When jazz and classical piano worlds collide—with surprising success
At first glance, the second of Lang Lang’s two Ravinia concerts appeared as the dessert to Sunday’s main course, which had featured Prokofiev’s Third and a reunion with the pianist’s long-time mentor Christoph Eschenbach—a partnership famously born ten years ago this summer on the same pavilion stage.
Tuesday’s concert, after all, was just another cross-genre pairing of two iconic pianists working in different worlds looking to meet halfway. Yet there must have been many who were happily surprised to hear the Chinese pianist and jazz legend Herbie Hancock yield results that far exceeded a couple hours of breezy easy listening.
The alliance works because the two share more qualities than is initially apparent. First, both artists don’t discount the elements of fashion and style, and Hancock’s shades and striking indigo suit seemed a nice companion to Lang Lang’s glamtastic waxed hair and dapper black two-piece. Secondly, Hancock’s career launched after he played the opening movement of Mozart Concerto No. 5 with the Chicago Symphony Orchestra when he was only 11. Lang Lang similarly found stardom when he performed the first movement of the Tchaikovsky Piano Concerto with the CSO in 1999. It was clear Chicago-native Hancock was speaking for the two of them when he said, “It’s good to be home.”
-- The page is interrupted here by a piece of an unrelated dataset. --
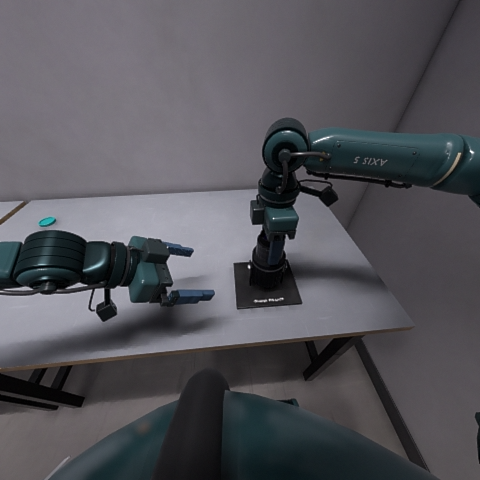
Conductor John Axelrod and the Chicago Symphony were solid partners in front of a well-attended crowd in the lawn and pavilion. The two instrumentalists gave a persuasive reading of Ralph Vaughan Williams’ neglected Concerto for Two Pianos (1931), a CSO and Ravinia premiere. A messy pastiche in many ways, the work is unmistakably English until it turns Ravelian in the gorgeous Romance and then morphs into a Soviet march in the last. Thanks to the two pianists bringing this one out from the cellar, the work’s resplendent incoherency may well find favor with keyboardists in the years ahead.
There were several improvisational liberties taken in their souped-up take on Gershwin’s Rhapsody in Blue. Axelrod and the CSO members were brilliant throughout, though orchestra and conductor were here at the mercy of the pianists’ whims—at one point, Hancock jokingly turned a musical phrase into Jingle Bells. This playfulness was mirrored in an extended improvisation the two shared on Chinese themes.
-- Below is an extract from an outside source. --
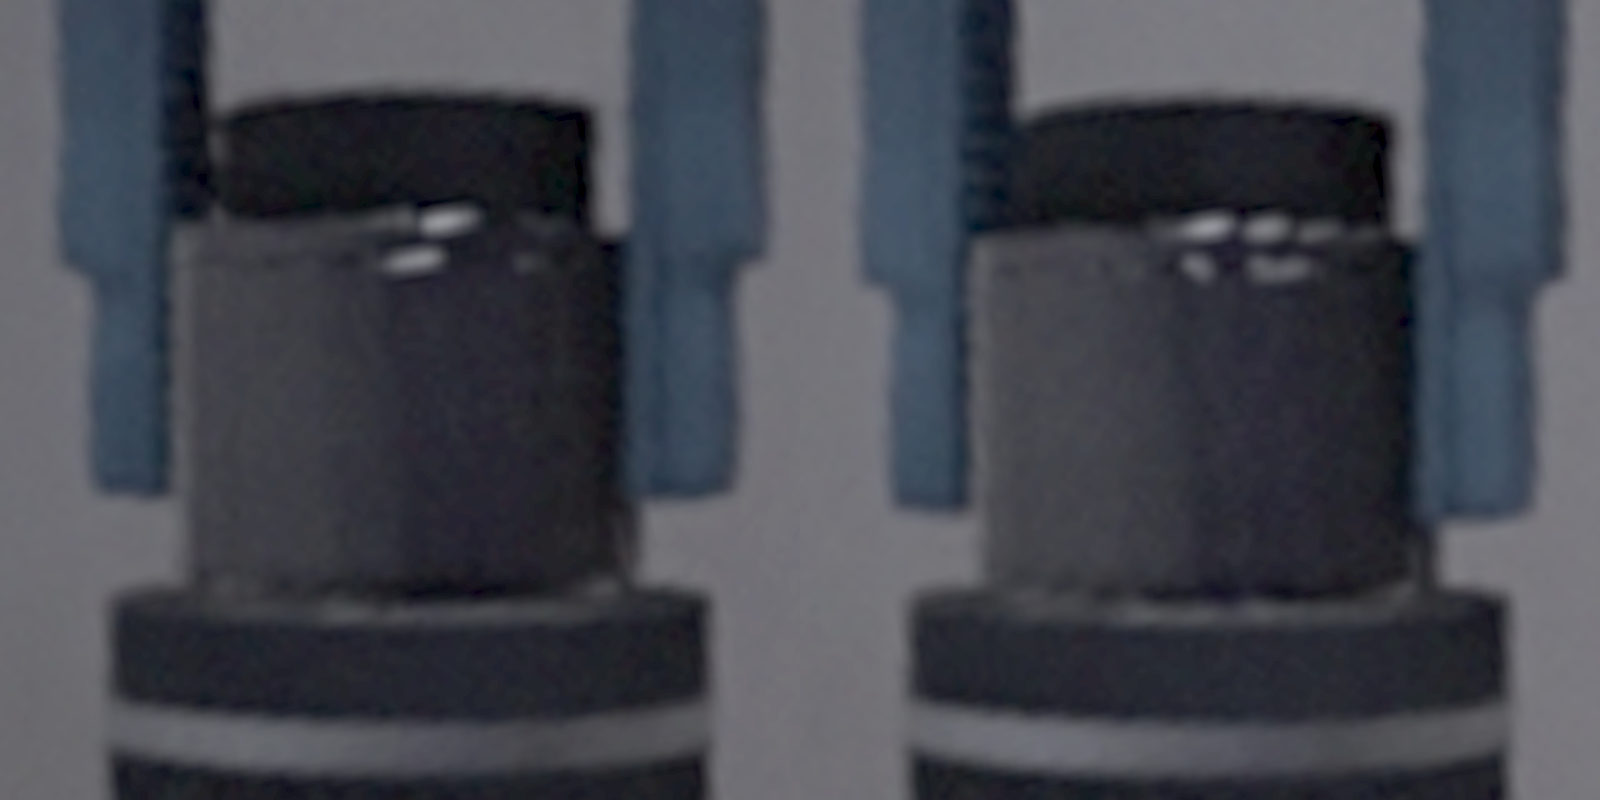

Written as five musical stories for two young children, Ravel’s Ma mere l’Oye (“Mother Goose”) suite is heard more often in its orchestral guise, rather than the original four-hand duet version, which simply splits the treble and bass parts. Lang Lang and Hancock created an extraordinary sense of intimacy as the two virtuosos revealed all the lyrical calm that lies inside a child’s nursery. Their playing, liquid and nimble, never rose above a mother’s whisper.
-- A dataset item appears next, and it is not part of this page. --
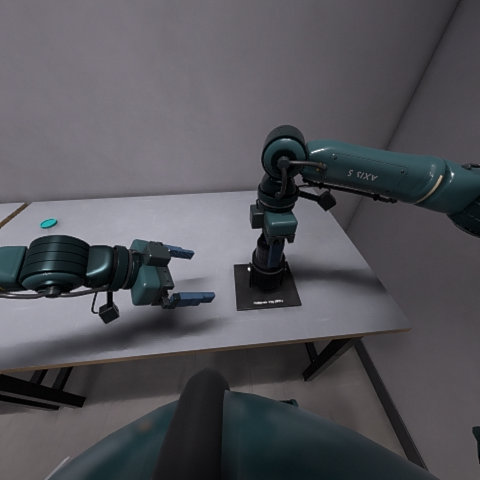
After intermission, the two went solo with Lang Lang opting for a transparent account of Liszt’s Liebestraum No. 3 and Hancock providing an extended jazz solo of about 20 minutes. Fans heard elegant quotations of Hancock’s Dolphin Dance and Canteloupe Island though the classical contingent may have thought the solo rambled on for too long. Yet given the dominating classical focus of the night, this lone jazz segment was an agreeable addition. The CSO found their swagger in Gershwin’s rhythmically curvy Cuban Overture, adding yet another welcome rarity to an already loaded program of curiosities.
The concert was to conclude with a duo version of Liszt’s ever-playful Hungarian Rhapsody No. 2, but the work was left off the program. The show had gone on well past 2 ½ hours and CDs were yet to be signed. If time were the issue here, then the ho-hum curtain raiser, Mozart’s Overture to The Marriage of Figaro, might have been scratched to make room for a little late-night Lisztomania.
Posted in Performances
Posted Aug 01, 2009 at 2:34 pm by Cath
Wish I were there…what a great idea to bring jazz and classical musicians of this caliber together.